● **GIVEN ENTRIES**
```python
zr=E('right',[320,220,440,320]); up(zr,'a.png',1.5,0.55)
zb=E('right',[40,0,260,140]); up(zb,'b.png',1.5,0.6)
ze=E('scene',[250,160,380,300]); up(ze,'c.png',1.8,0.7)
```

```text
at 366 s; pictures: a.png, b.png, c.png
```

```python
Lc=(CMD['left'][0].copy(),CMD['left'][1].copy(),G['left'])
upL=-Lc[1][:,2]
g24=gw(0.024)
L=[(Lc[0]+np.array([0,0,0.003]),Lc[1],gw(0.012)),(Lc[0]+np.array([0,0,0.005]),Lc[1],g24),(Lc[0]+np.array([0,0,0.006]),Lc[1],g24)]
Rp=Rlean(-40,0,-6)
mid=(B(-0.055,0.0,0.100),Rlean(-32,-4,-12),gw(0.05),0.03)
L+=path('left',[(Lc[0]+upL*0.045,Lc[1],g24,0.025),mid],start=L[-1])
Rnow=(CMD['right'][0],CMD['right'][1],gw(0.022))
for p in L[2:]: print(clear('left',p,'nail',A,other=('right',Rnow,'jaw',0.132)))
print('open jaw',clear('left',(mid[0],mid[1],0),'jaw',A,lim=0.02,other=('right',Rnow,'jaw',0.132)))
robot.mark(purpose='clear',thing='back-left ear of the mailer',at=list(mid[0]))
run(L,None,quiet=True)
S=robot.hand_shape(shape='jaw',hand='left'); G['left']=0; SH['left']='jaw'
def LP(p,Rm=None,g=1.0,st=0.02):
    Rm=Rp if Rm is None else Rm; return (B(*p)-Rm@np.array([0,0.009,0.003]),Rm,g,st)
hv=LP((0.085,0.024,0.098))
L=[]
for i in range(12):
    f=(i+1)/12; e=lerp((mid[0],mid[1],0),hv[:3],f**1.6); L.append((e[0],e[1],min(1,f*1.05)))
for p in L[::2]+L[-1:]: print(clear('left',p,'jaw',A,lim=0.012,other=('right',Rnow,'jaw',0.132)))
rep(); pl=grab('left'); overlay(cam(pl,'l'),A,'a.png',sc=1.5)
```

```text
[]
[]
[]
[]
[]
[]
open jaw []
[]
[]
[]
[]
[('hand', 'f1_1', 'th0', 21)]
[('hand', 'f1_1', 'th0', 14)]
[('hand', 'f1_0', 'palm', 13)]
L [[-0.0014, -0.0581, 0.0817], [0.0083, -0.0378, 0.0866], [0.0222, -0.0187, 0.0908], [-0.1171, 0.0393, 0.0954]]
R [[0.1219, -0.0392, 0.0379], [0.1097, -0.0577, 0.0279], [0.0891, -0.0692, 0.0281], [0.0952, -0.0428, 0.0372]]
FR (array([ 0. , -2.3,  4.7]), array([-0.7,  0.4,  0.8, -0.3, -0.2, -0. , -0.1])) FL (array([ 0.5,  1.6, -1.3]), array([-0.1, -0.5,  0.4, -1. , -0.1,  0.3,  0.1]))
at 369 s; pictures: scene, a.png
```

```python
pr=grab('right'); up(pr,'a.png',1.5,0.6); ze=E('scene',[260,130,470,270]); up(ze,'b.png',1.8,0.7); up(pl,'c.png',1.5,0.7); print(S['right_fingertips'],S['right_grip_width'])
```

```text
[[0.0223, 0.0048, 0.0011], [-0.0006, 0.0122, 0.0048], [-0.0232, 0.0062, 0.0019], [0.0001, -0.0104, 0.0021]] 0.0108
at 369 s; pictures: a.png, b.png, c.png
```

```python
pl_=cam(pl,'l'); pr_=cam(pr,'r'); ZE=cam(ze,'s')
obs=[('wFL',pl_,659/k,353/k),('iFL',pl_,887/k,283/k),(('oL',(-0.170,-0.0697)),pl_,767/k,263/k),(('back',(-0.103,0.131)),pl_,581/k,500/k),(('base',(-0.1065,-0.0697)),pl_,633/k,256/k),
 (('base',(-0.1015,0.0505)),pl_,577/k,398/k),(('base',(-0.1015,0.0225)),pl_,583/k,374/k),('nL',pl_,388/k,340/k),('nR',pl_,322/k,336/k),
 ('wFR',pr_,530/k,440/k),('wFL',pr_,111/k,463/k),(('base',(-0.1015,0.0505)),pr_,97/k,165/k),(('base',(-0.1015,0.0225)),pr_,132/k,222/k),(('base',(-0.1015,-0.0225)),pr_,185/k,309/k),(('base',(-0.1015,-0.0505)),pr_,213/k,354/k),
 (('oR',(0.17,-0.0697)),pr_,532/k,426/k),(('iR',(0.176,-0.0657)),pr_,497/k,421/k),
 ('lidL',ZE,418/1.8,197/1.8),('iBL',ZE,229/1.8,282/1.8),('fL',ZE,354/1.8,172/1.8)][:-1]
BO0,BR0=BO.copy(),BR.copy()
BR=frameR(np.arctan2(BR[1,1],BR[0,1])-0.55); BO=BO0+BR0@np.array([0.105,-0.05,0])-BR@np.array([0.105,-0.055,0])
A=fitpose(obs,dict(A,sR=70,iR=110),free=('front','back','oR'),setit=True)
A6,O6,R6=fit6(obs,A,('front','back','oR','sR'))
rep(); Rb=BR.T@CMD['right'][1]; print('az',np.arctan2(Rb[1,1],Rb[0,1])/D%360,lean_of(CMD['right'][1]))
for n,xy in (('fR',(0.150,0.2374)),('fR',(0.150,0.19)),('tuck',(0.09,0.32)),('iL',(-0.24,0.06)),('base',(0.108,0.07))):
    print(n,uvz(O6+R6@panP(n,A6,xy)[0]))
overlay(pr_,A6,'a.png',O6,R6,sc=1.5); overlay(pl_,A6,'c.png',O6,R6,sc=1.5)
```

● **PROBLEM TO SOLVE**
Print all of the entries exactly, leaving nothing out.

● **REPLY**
```python
zr=E('right',[320,220,440,320]); up(zr,'a.png',1.5,0.55)
zb=E('right',[40,0,260,140]); up(zb,'b.png',1.5,0.6)
ze=E('scene',[250,160,380,300]); up(ze,'c.png',1.8,0.7)
```

```text
at 366 s; pictures: a.png, b.png, c.png
```

```python
Lc=(CMD['left'][0].copy(),CMD['left'][1].copy(),G['left'])
upL=-Lc[1][:,2]
g24=gw(0.024)
L=[(Lc[0]+np.array([0,0,0.003]),Lc[1],gw(0.012)),(Lc[0]+np.array([0,0,0.005]),Lc[1],g24),(Lc[0]+np.array([0,0,0.006]),Lc[1],g24)]
Rp=Rlean(-40,0,-6)
mid=(B(-0.055,0.0,0.100),Rlean(-32,-4,-12),gw(0.05),0.03)
L+=path('left',[(Lc[0]+upL*0.045,Lc[1],g24,0.025),mid],start=L[-1])
Rnow=(CMD['right'][0],CMD['right'][1],gw(0.022))
for p in L[2:]: print(clear('left',p,'nail',A,other=('right',Rnow,'jaw',0.132)))
print('open jaw',clear('left',(mid[0],mid[1],0),'jaw',A,lim=0.02,other=('right',Rnow,'jaw',0.132)))
robot.mark(purpose='clear',thing='back-left ear of the mailer',at=list(mid[0]))
run(L,None,quiet=True)
S=robot.hand_shape(shape='jaw',hand='left'); G['left']=0; SH['left']='jaw'
def LP(p,Rm=None,g=1.0,st=0.02):
    Rm=Rp if Rm is None else Rm; return (B(*p)-Rm@np.array([0,0.009,0.003]),Rm,g,st)
hv=LP((0.085,0.024,0.098))
L=[]
for i in range(12):
    f=(i+1)/12; e=lerp((mid[0],mid[1],0),hv[:3],f**1.6); L.append((e[0],e[1],min(1,f*1.05)))
for p in L[::2]+L[-1:]: print(clear('left',p,'jaw',A,lim=0.012,other=('right',Rnow,'jaw',0.132)))
rep(); pl=grab('left'); overlay(cam(pl,'l'),A,'a.png',sc=1.5)
```

```text
[]
[]
[]
[]
[]
[]
open jaw []
[]
[]
[]
[]
[('hand', 'f1_1', 'th0', 21)]
[('hand', 'f1_1', 'th0', 14)]
[('hand', 'f1_0', 'palm', 13)]
L [[-0.0014, -0.0581, 0.0817], [0.0083, -0.0378, 0.0866], [0.0222, -0.0187, 0.0908], [-0.1171, 0.0393, 0.0954]]
R [[0.1219, -0.0392, 0.0379], [0.1097, -0.0577, 0.0279], [0.0891, -0.0692, 0.0281], [0.0952, -0.0428, 0.0372]]
FR (array([ 0. , -2.3,  4.7]), array([-0.7,  0.4,  0.8, -0.3, -0.2, -0. , -0.1])) FL (array([ 0.5,  1.6, -1.3]), array([-0.1, -0.5,  0.4, -1. , -0.1,  0.3,  0.1]))
at 369 s; pictures: scene, a.png
```

```python
pr=grab('right'); up(pr,'a.png',1.5,0.6); ze=E('scene',[260,130,470,270]); up(ze,'b.png',1.8,0.7); up(pl,'c.png',1.5,0.7); print(S['right_fingertips'],S['right_grip_width'])
```

```text
[[0.0223, 0.0048, 0.0011], [-0.0006, 0.0122, 0.0048], [-0.0232, 0.0062, 0.0019], [0.0001, -0.0104, 0.0021]] 0.0108
at 369 s; pictures: a.png, b.png, c.png
```

```python
pl_=cam(pl,'l'); pr_=cam(pr,'r'); ZE=cam(ze,'s')
obs=[('wFL',pl_,659/k,353/k),('iFL',pl_,887/k,283/k),(('oL',(-0.170,-0.0697)),pl_,767/k,263/k),(('back',(-0.103,0.131)),pl_,581/k,500/k),(('base',(-0.1065,-0.0697)),pl_,633/k,256/k),
 (('base',(-0.1015,0.0505)),pl_,577/k,398/k),(('base',(-0.1015,0.0225)),pl_,583/k,374/k),('nL',pl_,388/k,340/k),('nR',pl_,322/k,336/k),
 ('wFR',pr_,530/k,440/k),('wFL',pr_,111/k,463/k),(('base',(-0.1015,0.0505)),pr_,97/k,165/k),(('base',(-0.1015,0.0225)),pr_,132/k,222/k),(('base',(-0.1015,-0.0225)),pr_,185/k,309/k),(('base',(-0.1015,-0.0505)),pr_,213/k,354/k),
 (('oR',(0.17,-0.0697)),pr_,532/k,426/k),(('iR',(0.176,-0.0657)),pr_,497/k,421/k),
 ('lidL',ZE,418/1.8,197/1.8),('iBL',ZE,229/1.8,282/1.8),('fL',ZE,354/1.8,172/1.8)][:-1]
BO0,BR0=BO.copy(),BR.copy()
BR=frameR(np.arctan2(BR[1,1],BR[0,1])-0.55); BO=BO0+BR0@np.array([0.105,-0.05,0])-BR@np.array([0.105,-0.055,0])
A=fitpose(obs,dict(A,sR=70,iR=110),free=('front','back','oR'),setit=True)
A6,O6,R6=fit6(obs,A,('front','back','oR','sR'))
rep(); Rb=BR.T@CMD['right'][1]; print('az',np.arctan2(Rb[1,1],Rb[0,1])/D%360,lean_of(CMD['right'][1]))
for n,xy in (('fR',(0.150,0.2374)),('fR',(0.150,0.19)),('tuck',(0.09,0.32)),('iL',(-0.24,0.06)),('base',(0.108,0.07))):
    print(n,uvz(O6+R6@panP(n,A6,xy)[0]))
overlay(pr_,A6,'a.png',O6,R6,sc=1.5); overlay(pl_,A6,'c.png',O6,R6,sc=1.5)
```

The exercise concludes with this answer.